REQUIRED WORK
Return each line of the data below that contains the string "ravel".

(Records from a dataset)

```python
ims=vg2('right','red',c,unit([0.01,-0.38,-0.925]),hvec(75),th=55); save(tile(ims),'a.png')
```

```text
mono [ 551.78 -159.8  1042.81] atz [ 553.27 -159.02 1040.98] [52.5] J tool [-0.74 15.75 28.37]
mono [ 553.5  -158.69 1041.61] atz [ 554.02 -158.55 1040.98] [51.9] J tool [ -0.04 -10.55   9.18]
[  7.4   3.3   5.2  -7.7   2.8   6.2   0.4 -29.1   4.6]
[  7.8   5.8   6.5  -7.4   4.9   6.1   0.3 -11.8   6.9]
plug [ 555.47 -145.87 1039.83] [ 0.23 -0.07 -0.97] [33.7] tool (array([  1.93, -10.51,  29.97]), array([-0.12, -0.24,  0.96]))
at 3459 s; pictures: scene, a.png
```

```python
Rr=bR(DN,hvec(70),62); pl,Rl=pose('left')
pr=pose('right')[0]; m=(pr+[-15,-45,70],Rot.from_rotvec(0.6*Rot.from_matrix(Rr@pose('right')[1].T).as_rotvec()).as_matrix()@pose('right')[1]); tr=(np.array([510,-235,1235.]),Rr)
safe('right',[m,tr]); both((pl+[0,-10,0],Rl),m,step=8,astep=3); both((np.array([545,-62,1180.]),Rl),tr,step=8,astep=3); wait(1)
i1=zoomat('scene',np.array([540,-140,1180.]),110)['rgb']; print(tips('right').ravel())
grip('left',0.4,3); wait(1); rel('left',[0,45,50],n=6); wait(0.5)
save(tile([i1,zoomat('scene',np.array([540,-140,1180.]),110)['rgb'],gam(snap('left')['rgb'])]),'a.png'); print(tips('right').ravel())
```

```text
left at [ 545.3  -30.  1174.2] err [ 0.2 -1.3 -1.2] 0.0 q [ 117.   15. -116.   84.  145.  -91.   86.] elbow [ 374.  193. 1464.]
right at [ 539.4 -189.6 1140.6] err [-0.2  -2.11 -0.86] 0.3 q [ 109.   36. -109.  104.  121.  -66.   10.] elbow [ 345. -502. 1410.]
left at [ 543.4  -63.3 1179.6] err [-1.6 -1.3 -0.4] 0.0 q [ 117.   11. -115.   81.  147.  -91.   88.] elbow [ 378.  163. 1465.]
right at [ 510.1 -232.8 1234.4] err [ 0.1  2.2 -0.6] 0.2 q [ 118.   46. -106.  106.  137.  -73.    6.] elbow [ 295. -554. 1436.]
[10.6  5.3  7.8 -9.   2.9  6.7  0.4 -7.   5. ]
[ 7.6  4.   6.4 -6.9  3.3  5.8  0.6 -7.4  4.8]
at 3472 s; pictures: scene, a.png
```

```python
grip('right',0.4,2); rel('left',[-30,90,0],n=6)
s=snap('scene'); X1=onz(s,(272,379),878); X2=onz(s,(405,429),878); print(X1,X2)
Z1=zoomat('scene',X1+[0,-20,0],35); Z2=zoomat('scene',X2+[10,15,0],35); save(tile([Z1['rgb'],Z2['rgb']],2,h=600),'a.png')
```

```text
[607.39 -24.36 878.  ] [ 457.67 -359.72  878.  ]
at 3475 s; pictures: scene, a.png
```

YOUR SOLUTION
i1=zoomat('scene',np.array([540,-140,1180.]),110)['rgb']; print(tips('right').ravel())
save(tile([i1,zoomat('scene',np.array([540,-140,1180.]),110)['rgb'],gam(snap('left')['rgb'])]),'a.png'); print(tips('right').ravel())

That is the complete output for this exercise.